A plan by the water and engineering company HOFOR shows how new drains and gullies will take water from the streets and roofs of the densely-built area of Frederiksberg and Vesterbro out to the lakes on the west side of the city centre and from there it will be released, as and when appropriate, to keep surface water on roads to a minimum, to prevent the flooding of basements and to ensure that house drains and sewers are not inundated.

There is a proposal, not yet confirmed, to lower the level of Sankt Jørgens Sø that is now kept at it’s current level by a dam across the south end so the surface of the lake is well over a metre above Gammel Kongevej - the road across the south end of the lakes. If it was kept at a lower level, then, if there was a storm, the lake could be used as a large emergency reservoir to hold considerably more flood water, for a short period.

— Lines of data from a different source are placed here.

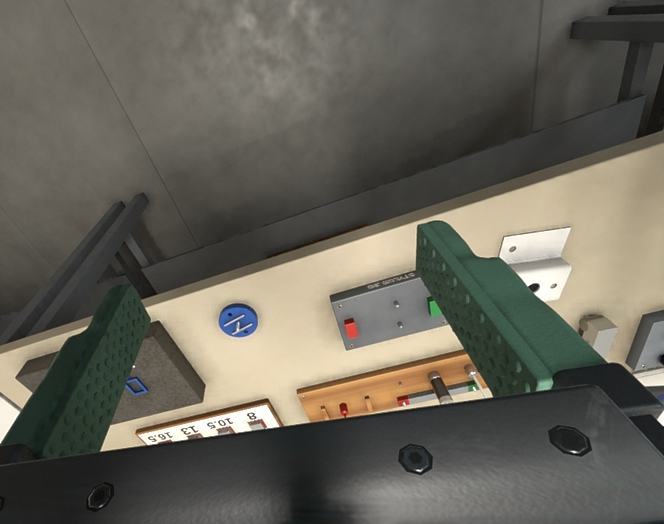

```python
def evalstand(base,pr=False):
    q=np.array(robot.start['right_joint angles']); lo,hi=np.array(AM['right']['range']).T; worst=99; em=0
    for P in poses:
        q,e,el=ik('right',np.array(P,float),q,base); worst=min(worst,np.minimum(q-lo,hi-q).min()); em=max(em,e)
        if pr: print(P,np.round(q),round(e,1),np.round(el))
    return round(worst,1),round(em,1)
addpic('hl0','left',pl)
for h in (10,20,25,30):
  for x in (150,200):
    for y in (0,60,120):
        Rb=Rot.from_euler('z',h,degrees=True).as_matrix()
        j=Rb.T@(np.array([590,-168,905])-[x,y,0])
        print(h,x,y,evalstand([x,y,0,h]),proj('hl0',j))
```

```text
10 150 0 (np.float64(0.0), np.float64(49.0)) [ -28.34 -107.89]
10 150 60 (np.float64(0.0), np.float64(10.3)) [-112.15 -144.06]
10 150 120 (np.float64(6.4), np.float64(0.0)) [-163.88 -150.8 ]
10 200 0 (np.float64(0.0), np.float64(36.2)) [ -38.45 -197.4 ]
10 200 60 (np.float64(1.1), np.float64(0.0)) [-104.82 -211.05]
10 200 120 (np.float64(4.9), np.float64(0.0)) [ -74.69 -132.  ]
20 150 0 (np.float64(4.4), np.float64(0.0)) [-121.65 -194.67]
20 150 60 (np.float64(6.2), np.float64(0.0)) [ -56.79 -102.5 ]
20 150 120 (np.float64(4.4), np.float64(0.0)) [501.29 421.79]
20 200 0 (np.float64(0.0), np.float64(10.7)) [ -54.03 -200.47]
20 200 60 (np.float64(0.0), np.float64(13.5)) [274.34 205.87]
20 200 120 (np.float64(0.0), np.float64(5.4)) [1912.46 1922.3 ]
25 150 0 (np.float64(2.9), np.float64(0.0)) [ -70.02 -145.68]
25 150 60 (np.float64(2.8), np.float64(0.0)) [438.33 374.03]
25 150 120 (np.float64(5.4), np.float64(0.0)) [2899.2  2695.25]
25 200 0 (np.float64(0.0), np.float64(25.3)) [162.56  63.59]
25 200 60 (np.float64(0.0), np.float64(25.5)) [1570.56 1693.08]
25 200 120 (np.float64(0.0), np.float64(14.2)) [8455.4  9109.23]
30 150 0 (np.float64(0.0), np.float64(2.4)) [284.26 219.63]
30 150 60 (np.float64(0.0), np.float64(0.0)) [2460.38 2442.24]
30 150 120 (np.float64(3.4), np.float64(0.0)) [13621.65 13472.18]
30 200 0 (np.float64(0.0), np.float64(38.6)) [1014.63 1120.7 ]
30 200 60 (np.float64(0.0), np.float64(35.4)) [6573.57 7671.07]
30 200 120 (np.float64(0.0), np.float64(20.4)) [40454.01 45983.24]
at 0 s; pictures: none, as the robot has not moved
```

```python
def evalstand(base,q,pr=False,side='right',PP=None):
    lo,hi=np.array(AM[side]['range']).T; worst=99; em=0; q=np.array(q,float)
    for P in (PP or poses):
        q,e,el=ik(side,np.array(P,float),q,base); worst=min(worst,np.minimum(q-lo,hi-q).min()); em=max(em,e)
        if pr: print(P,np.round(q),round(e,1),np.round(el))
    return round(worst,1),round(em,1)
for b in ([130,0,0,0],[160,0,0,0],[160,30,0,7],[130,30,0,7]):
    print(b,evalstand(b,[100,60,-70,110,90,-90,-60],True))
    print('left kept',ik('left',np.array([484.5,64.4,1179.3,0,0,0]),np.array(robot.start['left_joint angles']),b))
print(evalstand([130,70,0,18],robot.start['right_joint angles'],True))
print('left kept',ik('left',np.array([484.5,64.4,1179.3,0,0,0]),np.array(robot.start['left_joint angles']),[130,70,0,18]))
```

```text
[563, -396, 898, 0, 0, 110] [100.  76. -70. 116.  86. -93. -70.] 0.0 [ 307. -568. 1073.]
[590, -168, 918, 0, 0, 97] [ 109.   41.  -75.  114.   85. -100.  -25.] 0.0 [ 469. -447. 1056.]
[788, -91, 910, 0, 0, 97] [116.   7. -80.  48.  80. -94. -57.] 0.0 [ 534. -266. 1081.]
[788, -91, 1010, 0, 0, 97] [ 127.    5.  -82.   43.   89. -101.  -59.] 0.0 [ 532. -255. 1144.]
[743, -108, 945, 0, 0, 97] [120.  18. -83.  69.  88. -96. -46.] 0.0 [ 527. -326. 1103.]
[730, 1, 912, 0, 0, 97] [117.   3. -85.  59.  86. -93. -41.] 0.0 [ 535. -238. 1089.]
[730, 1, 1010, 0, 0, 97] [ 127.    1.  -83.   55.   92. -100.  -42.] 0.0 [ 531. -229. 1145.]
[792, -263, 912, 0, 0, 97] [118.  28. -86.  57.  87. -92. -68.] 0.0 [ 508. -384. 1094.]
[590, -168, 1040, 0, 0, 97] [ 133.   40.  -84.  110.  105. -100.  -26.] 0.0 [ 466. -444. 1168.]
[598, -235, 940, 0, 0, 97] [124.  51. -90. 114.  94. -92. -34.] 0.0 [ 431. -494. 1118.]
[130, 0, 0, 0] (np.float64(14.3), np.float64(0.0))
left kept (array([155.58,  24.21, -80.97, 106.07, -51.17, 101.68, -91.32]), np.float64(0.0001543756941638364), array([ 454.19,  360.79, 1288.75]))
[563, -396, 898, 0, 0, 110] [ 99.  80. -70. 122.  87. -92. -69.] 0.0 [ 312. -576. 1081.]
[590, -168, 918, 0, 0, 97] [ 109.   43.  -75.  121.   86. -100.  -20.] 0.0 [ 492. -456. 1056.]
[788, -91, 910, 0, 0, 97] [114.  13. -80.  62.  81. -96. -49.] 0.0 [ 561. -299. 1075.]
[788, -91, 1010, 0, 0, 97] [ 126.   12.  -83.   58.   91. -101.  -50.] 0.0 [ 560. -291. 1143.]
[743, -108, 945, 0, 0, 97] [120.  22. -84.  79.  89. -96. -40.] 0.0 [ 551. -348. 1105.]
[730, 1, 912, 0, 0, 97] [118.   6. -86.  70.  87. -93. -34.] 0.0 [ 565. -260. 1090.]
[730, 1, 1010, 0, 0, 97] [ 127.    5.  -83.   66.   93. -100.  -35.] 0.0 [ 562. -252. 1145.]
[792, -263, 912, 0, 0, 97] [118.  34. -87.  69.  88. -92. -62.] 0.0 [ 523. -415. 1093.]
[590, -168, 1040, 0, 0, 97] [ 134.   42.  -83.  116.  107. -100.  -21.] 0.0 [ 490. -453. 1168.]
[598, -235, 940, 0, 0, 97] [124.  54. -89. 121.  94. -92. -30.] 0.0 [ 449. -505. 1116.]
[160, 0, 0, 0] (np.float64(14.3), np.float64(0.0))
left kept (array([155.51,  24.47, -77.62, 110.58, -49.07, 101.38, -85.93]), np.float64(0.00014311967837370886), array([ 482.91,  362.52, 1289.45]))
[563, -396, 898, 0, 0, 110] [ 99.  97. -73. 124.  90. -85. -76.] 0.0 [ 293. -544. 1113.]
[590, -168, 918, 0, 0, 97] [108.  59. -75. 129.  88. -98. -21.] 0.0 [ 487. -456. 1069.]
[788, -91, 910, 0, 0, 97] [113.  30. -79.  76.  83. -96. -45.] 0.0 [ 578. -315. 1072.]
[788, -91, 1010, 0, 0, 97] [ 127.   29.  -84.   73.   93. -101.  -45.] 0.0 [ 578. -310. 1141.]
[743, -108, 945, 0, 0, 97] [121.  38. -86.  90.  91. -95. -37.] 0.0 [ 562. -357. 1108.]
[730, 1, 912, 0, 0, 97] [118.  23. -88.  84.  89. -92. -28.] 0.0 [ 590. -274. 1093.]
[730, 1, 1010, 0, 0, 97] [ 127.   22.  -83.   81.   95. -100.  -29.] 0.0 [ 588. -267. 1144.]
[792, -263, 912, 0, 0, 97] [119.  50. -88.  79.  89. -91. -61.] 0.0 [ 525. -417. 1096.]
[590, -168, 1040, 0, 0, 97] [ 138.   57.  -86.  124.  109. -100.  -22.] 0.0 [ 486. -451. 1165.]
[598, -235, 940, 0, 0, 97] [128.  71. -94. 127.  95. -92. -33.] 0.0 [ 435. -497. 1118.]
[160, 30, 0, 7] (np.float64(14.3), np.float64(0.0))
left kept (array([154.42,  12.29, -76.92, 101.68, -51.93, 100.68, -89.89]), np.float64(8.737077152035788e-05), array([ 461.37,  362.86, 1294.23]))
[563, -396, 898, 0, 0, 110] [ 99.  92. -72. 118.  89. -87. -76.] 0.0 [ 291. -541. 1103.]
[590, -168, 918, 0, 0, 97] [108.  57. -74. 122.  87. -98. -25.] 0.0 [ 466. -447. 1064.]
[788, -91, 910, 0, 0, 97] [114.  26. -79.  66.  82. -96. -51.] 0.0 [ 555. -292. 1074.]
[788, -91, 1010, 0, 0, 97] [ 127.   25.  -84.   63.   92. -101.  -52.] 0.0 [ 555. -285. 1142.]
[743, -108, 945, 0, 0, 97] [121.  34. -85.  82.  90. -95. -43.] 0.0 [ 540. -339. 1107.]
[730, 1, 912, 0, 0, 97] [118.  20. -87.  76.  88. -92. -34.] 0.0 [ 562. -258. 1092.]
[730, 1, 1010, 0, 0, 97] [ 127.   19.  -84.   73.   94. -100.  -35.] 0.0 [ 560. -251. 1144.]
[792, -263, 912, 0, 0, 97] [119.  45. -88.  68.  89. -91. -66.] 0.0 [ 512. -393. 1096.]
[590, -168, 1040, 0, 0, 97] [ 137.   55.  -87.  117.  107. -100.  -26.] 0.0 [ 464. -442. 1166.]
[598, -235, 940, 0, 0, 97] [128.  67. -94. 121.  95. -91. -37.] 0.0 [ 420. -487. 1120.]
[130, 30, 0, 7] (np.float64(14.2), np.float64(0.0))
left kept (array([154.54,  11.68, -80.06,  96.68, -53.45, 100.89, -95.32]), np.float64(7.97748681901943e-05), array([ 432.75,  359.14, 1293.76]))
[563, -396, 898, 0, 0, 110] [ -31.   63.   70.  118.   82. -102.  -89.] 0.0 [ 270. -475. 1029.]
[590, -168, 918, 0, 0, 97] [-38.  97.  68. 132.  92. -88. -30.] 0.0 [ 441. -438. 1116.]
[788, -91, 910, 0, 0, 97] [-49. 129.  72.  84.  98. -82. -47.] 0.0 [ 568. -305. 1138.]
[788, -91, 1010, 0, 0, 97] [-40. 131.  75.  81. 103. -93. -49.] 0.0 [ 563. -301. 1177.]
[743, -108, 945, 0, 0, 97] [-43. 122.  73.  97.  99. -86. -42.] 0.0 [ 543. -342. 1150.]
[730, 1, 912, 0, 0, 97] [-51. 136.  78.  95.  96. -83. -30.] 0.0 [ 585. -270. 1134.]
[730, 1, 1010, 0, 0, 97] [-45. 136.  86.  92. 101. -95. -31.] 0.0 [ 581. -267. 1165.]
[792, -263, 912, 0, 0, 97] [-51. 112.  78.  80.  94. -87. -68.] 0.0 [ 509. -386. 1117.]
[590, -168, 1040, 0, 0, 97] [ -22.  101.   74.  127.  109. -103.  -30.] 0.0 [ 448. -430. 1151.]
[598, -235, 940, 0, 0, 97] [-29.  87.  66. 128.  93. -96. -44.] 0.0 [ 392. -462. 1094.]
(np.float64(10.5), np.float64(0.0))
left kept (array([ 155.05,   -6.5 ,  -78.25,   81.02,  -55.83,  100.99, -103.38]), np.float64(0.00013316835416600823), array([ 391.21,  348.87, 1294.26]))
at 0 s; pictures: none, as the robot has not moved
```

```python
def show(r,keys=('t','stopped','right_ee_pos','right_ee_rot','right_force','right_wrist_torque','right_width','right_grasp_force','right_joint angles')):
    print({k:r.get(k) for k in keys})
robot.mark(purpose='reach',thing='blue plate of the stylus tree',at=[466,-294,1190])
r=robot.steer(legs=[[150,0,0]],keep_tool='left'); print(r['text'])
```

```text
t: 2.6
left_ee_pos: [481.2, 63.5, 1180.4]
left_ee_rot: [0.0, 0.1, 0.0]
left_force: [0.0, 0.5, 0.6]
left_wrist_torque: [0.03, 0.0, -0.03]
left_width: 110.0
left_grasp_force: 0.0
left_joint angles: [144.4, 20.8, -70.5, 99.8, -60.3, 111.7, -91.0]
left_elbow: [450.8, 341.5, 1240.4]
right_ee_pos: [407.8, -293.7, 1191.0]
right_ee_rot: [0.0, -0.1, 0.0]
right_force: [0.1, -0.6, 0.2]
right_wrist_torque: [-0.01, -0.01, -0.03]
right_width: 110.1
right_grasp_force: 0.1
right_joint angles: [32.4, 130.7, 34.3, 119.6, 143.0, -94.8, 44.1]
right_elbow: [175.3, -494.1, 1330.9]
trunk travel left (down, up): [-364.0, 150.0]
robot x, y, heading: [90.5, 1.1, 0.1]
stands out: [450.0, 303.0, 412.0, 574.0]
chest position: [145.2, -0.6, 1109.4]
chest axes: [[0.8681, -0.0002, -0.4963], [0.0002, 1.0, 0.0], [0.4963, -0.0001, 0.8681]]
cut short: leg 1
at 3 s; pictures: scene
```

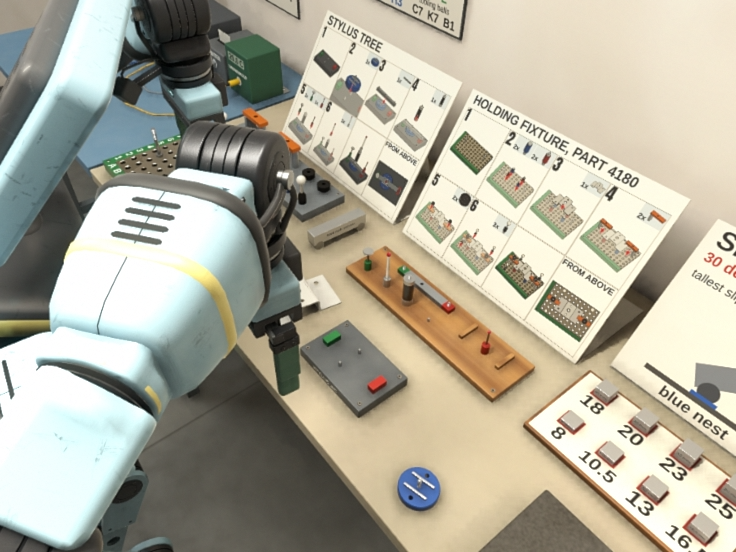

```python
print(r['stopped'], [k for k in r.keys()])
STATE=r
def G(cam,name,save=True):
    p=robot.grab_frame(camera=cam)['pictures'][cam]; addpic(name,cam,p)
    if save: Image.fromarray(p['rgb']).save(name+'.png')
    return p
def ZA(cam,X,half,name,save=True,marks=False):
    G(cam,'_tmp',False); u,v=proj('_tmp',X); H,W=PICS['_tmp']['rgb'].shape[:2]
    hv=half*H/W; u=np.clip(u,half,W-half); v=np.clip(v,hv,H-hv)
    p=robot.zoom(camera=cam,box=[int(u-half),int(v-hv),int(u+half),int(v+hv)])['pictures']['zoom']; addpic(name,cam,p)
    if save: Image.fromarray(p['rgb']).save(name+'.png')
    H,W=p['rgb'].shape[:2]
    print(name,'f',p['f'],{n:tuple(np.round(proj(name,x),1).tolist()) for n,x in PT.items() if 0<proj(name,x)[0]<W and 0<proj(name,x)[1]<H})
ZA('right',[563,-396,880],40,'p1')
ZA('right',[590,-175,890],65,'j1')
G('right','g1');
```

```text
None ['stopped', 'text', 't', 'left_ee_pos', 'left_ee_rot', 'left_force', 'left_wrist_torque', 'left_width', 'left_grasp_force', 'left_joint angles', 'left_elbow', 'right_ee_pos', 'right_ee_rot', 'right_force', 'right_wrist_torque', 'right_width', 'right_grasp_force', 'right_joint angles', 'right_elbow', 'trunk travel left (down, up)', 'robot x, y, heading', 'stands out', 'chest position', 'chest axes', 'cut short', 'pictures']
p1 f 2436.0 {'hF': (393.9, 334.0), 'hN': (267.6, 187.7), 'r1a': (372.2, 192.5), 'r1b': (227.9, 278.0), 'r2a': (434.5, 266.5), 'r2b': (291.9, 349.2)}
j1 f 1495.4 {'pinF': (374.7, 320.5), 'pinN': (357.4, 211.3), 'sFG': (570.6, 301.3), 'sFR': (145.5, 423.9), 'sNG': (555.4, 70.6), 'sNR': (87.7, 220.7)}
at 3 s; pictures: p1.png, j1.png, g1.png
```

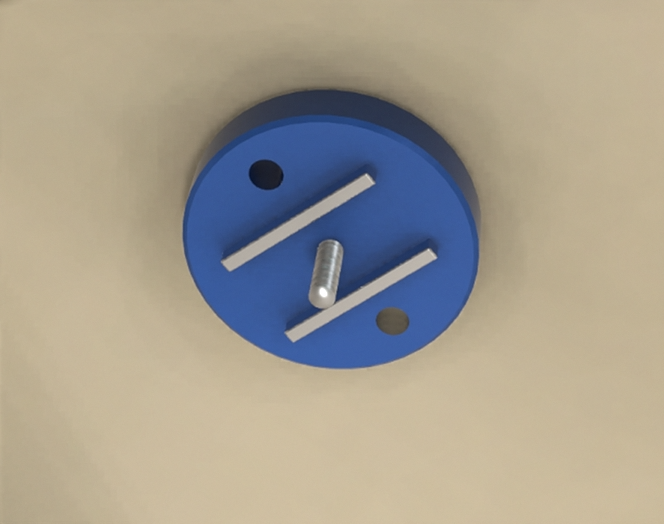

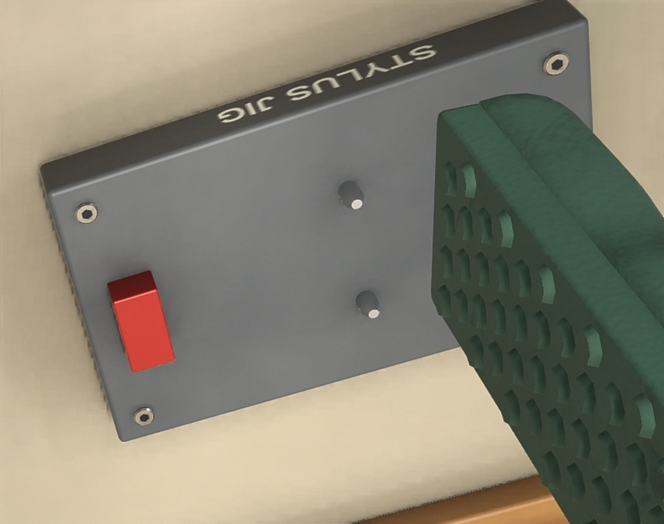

A well-illustrated booklet from the water company Hofor sets out why the mitigation work is necessary and the extent of the work and can be downloaded from their on-line site.

HOFOR - Skybrudsplan


building out into Kalle Bod - the bay between Frederiksberg and Amager

The map of 1788 shows the wide channel between the city and Amager that had been narrowed by the construction of Christianshavn in the 17th century and then the construction of the defences to protect the area where the ships of the Danish navy were moored.

Presumably, the bay to the south slowly closed with silt as the sea could no longer flow freely between the city and Amager.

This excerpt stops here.